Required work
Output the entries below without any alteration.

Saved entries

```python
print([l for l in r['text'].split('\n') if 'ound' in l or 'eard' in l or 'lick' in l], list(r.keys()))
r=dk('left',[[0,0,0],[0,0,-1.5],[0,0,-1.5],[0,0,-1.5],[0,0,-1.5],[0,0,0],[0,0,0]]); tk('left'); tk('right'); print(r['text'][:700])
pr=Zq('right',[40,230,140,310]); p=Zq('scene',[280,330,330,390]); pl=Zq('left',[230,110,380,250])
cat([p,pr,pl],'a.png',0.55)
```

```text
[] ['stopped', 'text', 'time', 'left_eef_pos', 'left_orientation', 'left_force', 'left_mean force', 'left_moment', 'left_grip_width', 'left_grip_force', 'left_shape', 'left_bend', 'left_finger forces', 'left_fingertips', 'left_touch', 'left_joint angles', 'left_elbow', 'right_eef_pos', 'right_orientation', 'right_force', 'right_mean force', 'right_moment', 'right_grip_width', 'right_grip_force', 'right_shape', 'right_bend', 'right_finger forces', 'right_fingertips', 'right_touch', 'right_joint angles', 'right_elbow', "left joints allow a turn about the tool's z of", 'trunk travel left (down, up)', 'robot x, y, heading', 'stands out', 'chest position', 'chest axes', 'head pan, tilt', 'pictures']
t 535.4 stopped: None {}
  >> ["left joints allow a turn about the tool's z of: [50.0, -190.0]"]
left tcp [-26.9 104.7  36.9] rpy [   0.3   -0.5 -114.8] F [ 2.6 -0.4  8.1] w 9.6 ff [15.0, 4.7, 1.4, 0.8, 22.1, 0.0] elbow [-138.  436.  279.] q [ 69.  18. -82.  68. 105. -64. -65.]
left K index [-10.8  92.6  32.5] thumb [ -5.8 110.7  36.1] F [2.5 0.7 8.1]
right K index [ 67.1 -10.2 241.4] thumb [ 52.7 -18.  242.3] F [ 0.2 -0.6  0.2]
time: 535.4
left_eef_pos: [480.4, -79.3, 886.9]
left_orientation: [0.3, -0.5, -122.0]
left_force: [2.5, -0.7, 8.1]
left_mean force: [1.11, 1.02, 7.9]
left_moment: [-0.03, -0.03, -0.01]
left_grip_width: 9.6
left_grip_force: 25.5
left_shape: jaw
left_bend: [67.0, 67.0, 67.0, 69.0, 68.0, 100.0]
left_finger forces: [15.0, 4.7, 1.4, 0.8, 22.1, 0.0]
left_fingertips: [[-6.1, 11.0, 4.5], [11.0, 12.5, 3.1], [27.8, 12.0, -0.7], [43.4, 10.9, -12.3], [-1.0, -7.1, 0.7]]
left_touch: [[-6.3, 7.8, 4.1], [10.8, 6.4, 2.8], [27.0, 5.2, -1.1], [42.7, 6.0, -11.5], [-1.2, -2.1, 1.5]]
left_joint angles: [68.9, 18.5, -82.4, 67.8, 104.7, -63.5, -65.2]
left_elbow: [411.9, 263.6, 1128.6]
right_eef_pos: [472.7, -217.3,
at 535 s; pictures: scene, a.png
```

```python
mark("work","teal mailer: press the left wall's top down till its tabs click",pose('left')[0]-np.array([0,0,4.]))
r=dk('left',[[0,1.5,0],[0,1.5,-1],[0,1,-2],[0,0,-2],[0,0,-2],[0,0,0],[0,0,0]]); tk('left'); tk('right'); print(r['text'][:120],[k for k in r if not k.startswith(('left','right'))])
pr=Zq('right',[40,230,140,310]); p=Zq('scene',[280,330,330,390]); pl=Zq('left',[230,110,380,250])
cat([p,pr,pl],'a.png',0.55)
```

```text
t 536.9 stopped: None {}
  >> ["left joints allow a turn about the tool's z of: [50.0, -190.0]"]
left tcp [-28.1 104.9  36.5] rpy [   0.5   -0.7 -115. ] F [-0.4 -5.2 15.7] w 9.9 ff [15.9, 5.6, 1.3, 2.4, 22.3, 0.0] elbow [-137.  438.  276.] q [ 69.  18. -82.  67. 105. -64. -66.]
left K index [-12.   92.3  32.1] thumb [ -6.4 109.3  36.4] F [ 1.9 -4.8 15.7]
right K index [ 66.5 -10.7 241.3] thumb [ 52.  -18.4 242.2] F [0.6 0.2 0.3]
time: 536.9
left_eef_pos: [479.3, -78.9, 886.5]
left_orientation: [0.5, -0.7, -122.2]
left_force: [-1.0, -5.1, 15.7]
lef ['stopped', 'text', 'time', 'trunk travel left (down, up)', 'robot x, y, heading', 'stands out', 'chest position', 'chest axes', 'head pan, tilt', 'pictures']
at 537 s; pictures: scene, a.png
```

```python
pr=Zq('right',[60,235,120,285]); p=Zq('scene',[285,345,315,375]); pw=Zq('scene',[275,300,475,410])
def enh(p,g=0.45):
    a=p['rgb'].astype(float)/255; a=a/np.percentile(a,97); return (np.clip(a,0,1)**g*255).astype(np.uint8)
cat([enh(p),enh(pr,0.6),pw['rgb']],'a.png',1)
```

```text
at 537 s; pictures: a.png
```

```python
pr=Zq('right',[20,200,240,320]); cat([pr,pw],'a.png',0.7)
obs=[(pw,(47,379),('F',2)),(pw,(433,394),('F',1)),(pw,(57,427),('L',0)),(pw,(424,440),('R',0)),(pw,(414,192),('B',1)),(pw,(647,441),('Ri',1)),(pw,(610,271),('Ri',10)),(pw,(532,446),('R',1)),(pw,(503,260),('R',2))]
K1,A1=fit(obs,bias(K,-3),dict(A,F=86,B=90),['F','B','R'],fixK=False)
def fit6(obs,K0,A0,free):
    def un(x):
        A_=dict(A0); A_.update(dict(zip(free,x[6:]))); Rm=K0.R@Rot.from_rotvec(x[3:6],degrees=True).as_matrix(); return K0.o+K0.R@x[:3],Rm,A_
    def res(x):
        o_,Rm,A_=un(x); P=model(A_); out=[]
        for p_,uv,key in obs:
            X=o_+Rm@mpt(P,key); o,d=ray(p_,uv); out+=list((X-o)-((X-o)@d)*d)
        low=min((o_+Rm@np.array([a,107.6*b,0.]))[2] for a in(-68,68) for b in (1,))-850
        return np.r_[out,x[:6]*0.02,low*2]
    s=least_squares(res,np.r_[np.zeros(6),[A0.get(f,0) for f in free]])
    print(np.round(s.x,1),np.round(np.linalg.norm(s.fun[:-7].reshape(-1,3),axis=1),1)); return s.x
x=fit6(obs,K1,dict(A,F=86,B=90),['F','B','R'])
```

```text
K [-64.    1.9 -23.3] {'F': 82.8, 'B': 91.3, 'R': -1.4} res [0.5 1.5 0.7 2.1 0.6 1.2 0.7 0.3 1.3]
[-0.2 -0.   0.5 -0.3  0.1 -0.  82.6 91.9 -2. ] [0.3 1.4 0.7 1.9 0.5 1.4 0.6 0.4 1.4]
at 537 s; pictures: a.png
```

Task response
```python
print([l for l in r['text'].split('\n') if 'ound' in l or 'eard' in l or 'lick' in l], list(r.keys()))
r=dk('left',[[0,0,0],[0,0,-1.5],[0,0,-1.5],[0,0,-1.5],[0,0,-1.5],[0,0,0],[0,0,0]]); tk('left'); tk('right'); print(r['text'][:700])
pr=Zq('right',[40,230,140,310]); p=Zq('scene',[280,330,330,390]); pl=Zq('left',[230,110,380,250])
cat([p,pr,pl],'a.png',0.55)
```

```text
[] ['stopped', 'text', 'time', 'left_eef_pos', 'left_orientation', 'left_force', 'left_mean force', 'left_moment', 'left_grip_width', 'left_grip_force', 'left_shape', 'left_bend', 'left_finger forces', 'left_fingertips', 'left_touch', 'left_joint angles', 'left_elbow', 'right_eef_pos', 'right_orientation', 'right_force', 'right_mean force', 'right_moment', 'right_grip_width', 'right_grip_force', 'right_shape', 'right_bend', 'right_finger forces', 'right_fingertips', 'right_touch', 'right_joint angles', 'right_elbow', "left joints allow a turn about the tool's z of", 'trunk travel left (down, up)', 'robot x, y, heading', 'stands out', 'chest position', 'chest axes', 'head pan, tilt', 'pictures']
t 535.4 stopped: None {}
  >> ["left joints allow a turn about the tool's z of: [50.0, -190.0]"]
left tcp [-26.9 104.7  36.9] rpy [   0.3   -0.5 -114.8] F [ 2.6 -0.4  8.1] w 9.6 ff [15.0, 4.7, 1.4, 0.8, 22.1, 0.0] elbow [-138.  436.  279.] q [ 69.  18. -82.  68. 105. -64. -65.]
left K index [-10.8  92.6  32.5] thumb [ -5.8 110.7  36.1] F [2.5 0.7 8.1]
right K index [ 67.1 -10.2 241.4] thumb [ 52.7 -18.  242.3] F [ 0.2 -0.6  0.2]
time: 535.4
left_eef_pos: [480.4, -79.3, 886.9]
left_orientation: [0.3, -0.5, -122.0]
left_force: [2.5, -0.7, 8.1]
left_mean force: [1.11, 1.02, 7.9]
left_moment: [-0.03, -0.03, -0.01]
left_grip_width: 9.6
left_grip_force: 25.5
left_shape: jaw
left_bend: [67.0, 67.0, 67.0, 69.0, 68.0, 100.0]
left_finger forces: [15.0, 4.7, 1.4, 0.8, 22.1, 0.0]
left_fingertips: [[-6.1, 11.0, 4.5], [11.0, 12.5, 3.1], [27.8, 12.0, -0.7], [43.4, 10.9, -12.3], [-1.0, -7.1, 0.7]]
left_touch: [[-6.3, 7.8, 4.1], [10.8, 6.4, 2.8], [27.0, 5.2, -1.1], [42.7, 6.0, -11.5], [-1.2, -2.1, 1.5]]
left_joint angles: [68.9, 18.5, -82.4, 67.8, 104.7, -63.5, -65.2]
left_elbow: [411.9, 263.6, 1128.6]
right_eef_pos: [472.7, -217.3,
at 535 s; pictures: scene, a.png
```

```python
mark("work","teal mailer: press the left wall's top down till its tabs click",pose('left')[0]-np.array([0,0,4.]))
r=dk('left',[[0,1.5,0],[0,1.5,-1],[0,1,-2],[0,0,-2],[0,0,-2],[0,0,0],[0,0,0]]); tk('left'); tk('right'); print(r['text'][:120],[k for k in r if not k.startswith(('left','right'))])
pr=Zq('right',[40,230,140,310]); p=Zq('scene',[280,330,330,390]); pl=Zq('left',[230,110,380,250])
cat([p,pr,pl],'a.png',0.55)
```

```text
t 536.9 stopped: None {}
  >> ["left joints allow a turn about the tool's z of: [50.0, -190.0]"]
left tcp [-28.1 104.9  36.5] rpy [   0.5   -0.7 -115. ] F [-0.4 -5.2 15.7] w 9.9 ff [15.9, 5.6, 1.3, 2.4, 22.3, 0.0] elbow [-137.  438.  276.] q [ 69.  18. -82.  67. 105. -64. -66.]
left K index [-12.   92.3  32.1] thumb [ -6.4 109.3  36.4] F [ 1.9 -4.8 15.7]
right K index [ 66.5 -10.7 241.3] thumb [ 52.  -18.4 242.2] F [0.6 0.2 0.3]
time: 536.9
left_eef_pos: [479.3, -78.9, 886.5]
left_orientation: [0.5, -0.7, -122.2]
left_force: [-1.0, -5.1, 15.7]
lef ['stopped', 'text', 'time', 'trunk travel left (down, up)', 'robot x, y, heading', 'stands out', 'chest position', 'chest axes', 'head pan, tilt', 'pictures']
at 537 s; pictures: scene, a.png
```

```python
pr=Zq('right',[60,235,120,285]); p=Zq('scene',[285,345,315,375]); pw=Zq('scene',[275,300,475,410])
def enh(p,g=0.45):
    a=p['rgb'].astype(float)/255; a=a/np.percentile(a,97); return (np.clip(a,0,1)**g*255).astype(np.uint8)
cat([enh(p),enh(pr,0.6),pw['rgb']],'a.png',1)
```

```text
at 537 s; pictures: a.png
```

```python
pr=Zq('right',[20,200,240,320]); cat([pr,pw],'a.png',0.7)
obs=[(pw,(47,379),('F',2)),(pw,(433,394),('F',1)),(pw,(57,427),('L',0)),(pw,(424,440),('R',0)),(pw,(414,192),('B',1)),(pw,(647,441),('Ri',1)),(pw,(610,271),('Ri',10)),(pw,(532,446),('R',1)),(pw,(503,260),('R',2))]
K1,A1=fit(obs,bias(K,-3),dict(A,F=86,B=90),['F','B','R'],fixK=False)
def fit6(obs,K0,A0,free):
    def un(x):
        A_=dict(A0); A_.update(dict(zip(free,x[6:]))); Rm=K0.R@Rot.from_rotvec(x[3:6],degrees=True).as_matrix(); return K0.o+K0.R@x[:3],Rm,A_
    def res(x):
        o_,Rm,A_=un(x); P=model(A_); out=[]
        for p_,uv,key in obs:
            X=o_+Rm@mpt(P,key); o,d=ray(p_,uv); out+=list((X-o)-((X-o)@d)*d)
        low=min((o_+Rm@np.array([a,107.6*b,0.]))[2] for a in(-68,68) for b in (1,))-850
        return np.r_[out,x[:6]*0.02,low*2]
    s=least_squares(res,np.r_[np.zeros(6),[A0.get(f,0) for f in free]])
    print(np.round(s.x,1),np.round(np.linalg.norm(s.fun[:-7].reshape(-1,3),axis=1),1)); return s.x
x=fit6(obs,K1,dict(A,F=86,B=90),['F','B','R'])
```

```text
K [-64.    1.9 -23.3] {'F': 82.8, 'B': 91.3, 'R': -1.4} res [0.5 1.5 0.7 2.1 0.6 1.2 0.7 0.3 1.3]
[-0.2 -0.   0.5 -0.3  0.1 -0.  82.6 91.9 -2. ] [0.3 1.4 0.7 1.9 0.5 1.4 0.6 0.4 1.4]
at 537 s; pictures: a.png
```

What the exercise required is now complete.